Autor: Leupin N; Argenx, Zwijnaarde, Belgium., Zinzani PL; IRCCS Azienda Ospedaliero-Universitaria di Bologna, Bologna, Italy.; Istituto di Ematologia 'Seràgnoli,' Dipartimento di Medicina Specialistica, Diagnostica e Sperimentale Università degli Studi, Bologna, Italy., Morschhauser F; Groupe de Recherche sur les Formes Injectables et les Technologies Associées, Université de Lille, CHU Lille, EA 7365, Lille, France., Dalle S; Department of Dermatology, Centre Hospitalier Lyon Sud, Pierre Bénite, France., Maerevoet M; Service Hématologie, Institut Jules Bordet, Brussels, Belgium., Michot JM; Gustave Roussy, Villejuif, France., Ribrag V; Gustave Roussy, Villejuif, France., Offner F; University Hospital Gent, Gent, Belgium., Beylot-Barry M; Inserm U1053, Department of Dermatology, Centre Hospitalier, Bordeaux, France., Moins-Teisserenc H; Hôpital Saint Louis, Université de Paris, INSERM U1160, Paris, France., Zwaenepoel K; Department of Pathology, University Hospital Antwerp, Edegem, Belgium., de Winne K; Department of Pathology, University Hospital Antwerp, Edegem, Belgium., Battistella M; Hôpital Saint Louis, Université de Paris, INSERM U1160, Paris, France., Hultberg A; Argenx, Zwijnaarde, Belgium., Gandini D; Argenx, Zwijnaarde, Belgium., Moshir M; Argenx, Zwijnaarde, Belgium., Jacobs J; Argenx, Zwijnaarde, Belgium., Delahaye T; Argenx, Zwijnaarde, Belgium., Khan A; Argenx, Zwijnaarde, Belgium., Zabrocki P; Argenx, Zwijnaarde, Belgium., Silence K; Argenx, Zwijnaarde, Belgium., van Rompaey L; Argenx, Zwijnaarde, Belgium., Borg C; Inserm U645, Centre Hospitalier Universitaire de Besançon, Besançon, France., Motta G; Division of Hematopathology, European Institute of Oncology, IRCCS, Milan, Italy., Melle F; Division of Hematopathology, European Institute of Oncology, IRCCS, Milan, Italy., Calleri A; Division of Hematopathology, European Institute of Oncology, IRCCS, Milan, Italy., Pauwels P; Department of Pathology, University Hospital Antwerp, Edegem, Belgium., de Haard H; Argenx, Zwijnaarde, Belgium., Pileri S; Division of Hematopathology, European Institute of Oncology, IRCCS, Milan, Italy., Bagot M; Inserm U976, Hôpital Saint Louis, Université de Paris, Paris, France.
Jazyk: angličtina
Zdroj: Cancer [Cancer] 2022 Mar 01; Vol. 128 (5), pp. 1004-1014. Date of Electronic Publication: 2021 Nov 02.
DOI: 10.1002/cncr.34005
Abstrakt: Background: The clinical benefit of cusatuzumab, a CD70-directed monoclonal antibody with enhanced effector functions, was investigated in patients with relapsed/refractory (R/R) cutaneous T-cell lymphoma (CTCL).

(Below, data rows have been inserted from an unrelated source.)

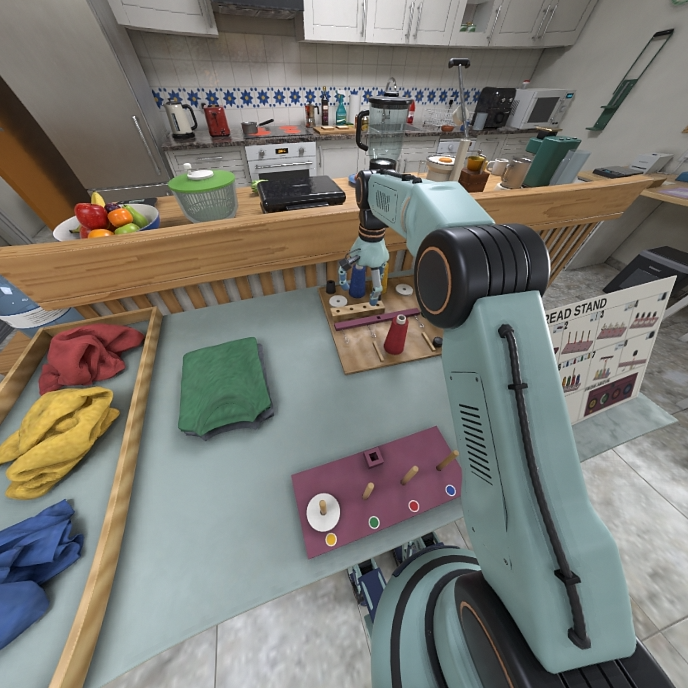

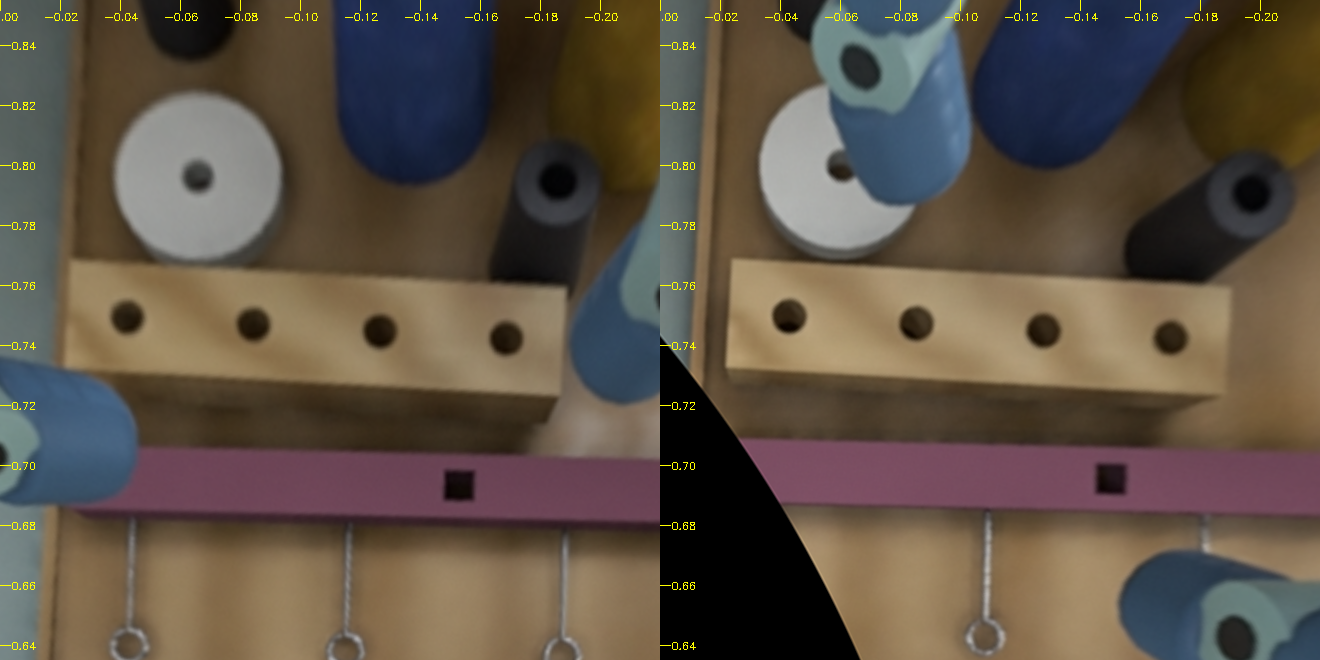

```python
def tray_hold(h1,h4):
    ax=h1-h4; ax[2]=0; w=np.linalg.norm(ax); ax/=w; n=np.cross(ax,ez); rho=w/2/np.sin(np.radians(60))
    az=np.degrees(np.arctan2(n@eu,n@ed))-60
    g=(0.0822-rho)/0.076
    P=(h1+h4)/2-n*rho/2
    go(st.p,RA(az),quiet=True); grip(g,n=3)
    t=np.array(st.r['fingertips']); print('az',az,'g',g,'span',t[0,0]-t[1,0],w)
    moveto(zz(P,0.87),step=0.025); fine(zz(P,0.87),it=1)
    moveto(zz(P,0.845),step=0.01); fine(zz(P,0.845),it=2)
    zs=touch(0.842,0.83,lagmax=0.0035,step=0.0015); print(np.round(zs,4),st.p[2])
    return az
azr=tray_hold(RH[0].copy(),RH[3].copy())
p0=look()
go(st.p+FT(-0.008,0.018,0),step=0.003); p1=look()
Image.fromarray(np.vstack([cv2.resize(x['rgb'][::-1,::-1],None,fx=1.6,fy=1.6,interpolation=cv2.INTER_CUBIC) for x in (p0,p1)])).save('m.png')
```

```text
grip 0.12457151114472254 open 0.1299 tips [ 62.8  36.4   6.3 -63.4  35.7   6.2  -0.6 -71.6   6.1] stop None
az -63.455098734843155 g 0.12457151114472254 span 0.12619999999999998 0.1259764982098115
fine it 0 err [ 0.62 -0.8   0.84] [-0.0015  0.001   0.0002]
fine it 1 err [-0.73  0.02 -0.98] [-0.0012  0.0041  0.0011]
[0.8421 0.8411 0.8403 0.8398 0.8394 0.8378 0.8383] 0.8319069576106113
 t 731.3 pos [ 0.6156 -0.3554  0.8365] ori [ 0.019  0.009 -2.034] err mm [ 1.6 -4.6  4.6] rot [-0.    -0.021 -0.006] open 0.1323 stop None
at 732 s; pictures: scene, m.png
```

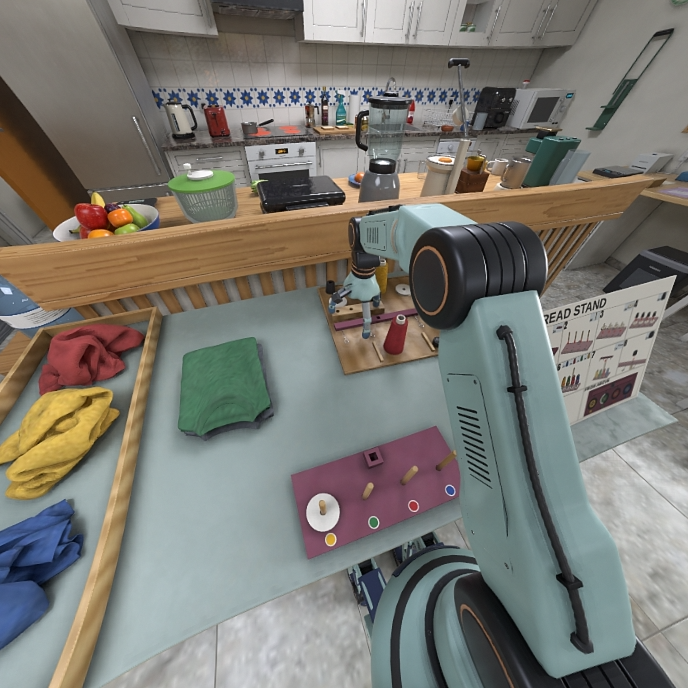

Methods: In this cohort expansion of the ARGX-110-1201 study, 27 patients with R/R CTCL received cusatuzumab at 1 (n = 11) or 5 mg/kg (n = 16) once every 3 weeks to investigate its safety, dose, and exploratory efficacy. The pharmacokinetics, immunogenicity, CD70 expression, and CD70/CD27 biology were also assessed.
Results: The most common adverse events included infusion-related reactions, pyrexia, and asthenia. Eighteen serious adverse events (grade 1-3) were reported in 11 patients; 1 of these (vasculitis) was considered drug-related. For 8 of the 11 patients receiving 1 mg/kg, anti-drug antibodies (ADAs) affected the minimal concentration, and this resulted in undetectable cusatuzumab concentrations at the end of treatment and, in some cases, a loss of response. This effect was greatly reduced in the patients receiving 5 mg/kg. The overall response rate was 23%; this included 1 complete response and 5 partial responses (PRs) in 26 of the 27 evaluable patients. In addition, 9 patients achieved stable disease. The mean duration on cusatuzumab was 5.2 months, and the median duration was 2.5 months. Patients with Sézary syndrome (SS) achieved a 60% PR rate with a dosage of 5 mg/kg and a 33% PR rate with a dosage of 1 mg/kg; this resulted in an overall response rate of 50% for patients with SS at both doses.
Conclusions: Cusatuzumab was well tolerated, and antitumor activity was observed at both 1 and 5 mg/kg in highly pretreated patients with R/R CTCL. The observed dose-dependent effect on exposure supports the use of 5 mg/kg for future development.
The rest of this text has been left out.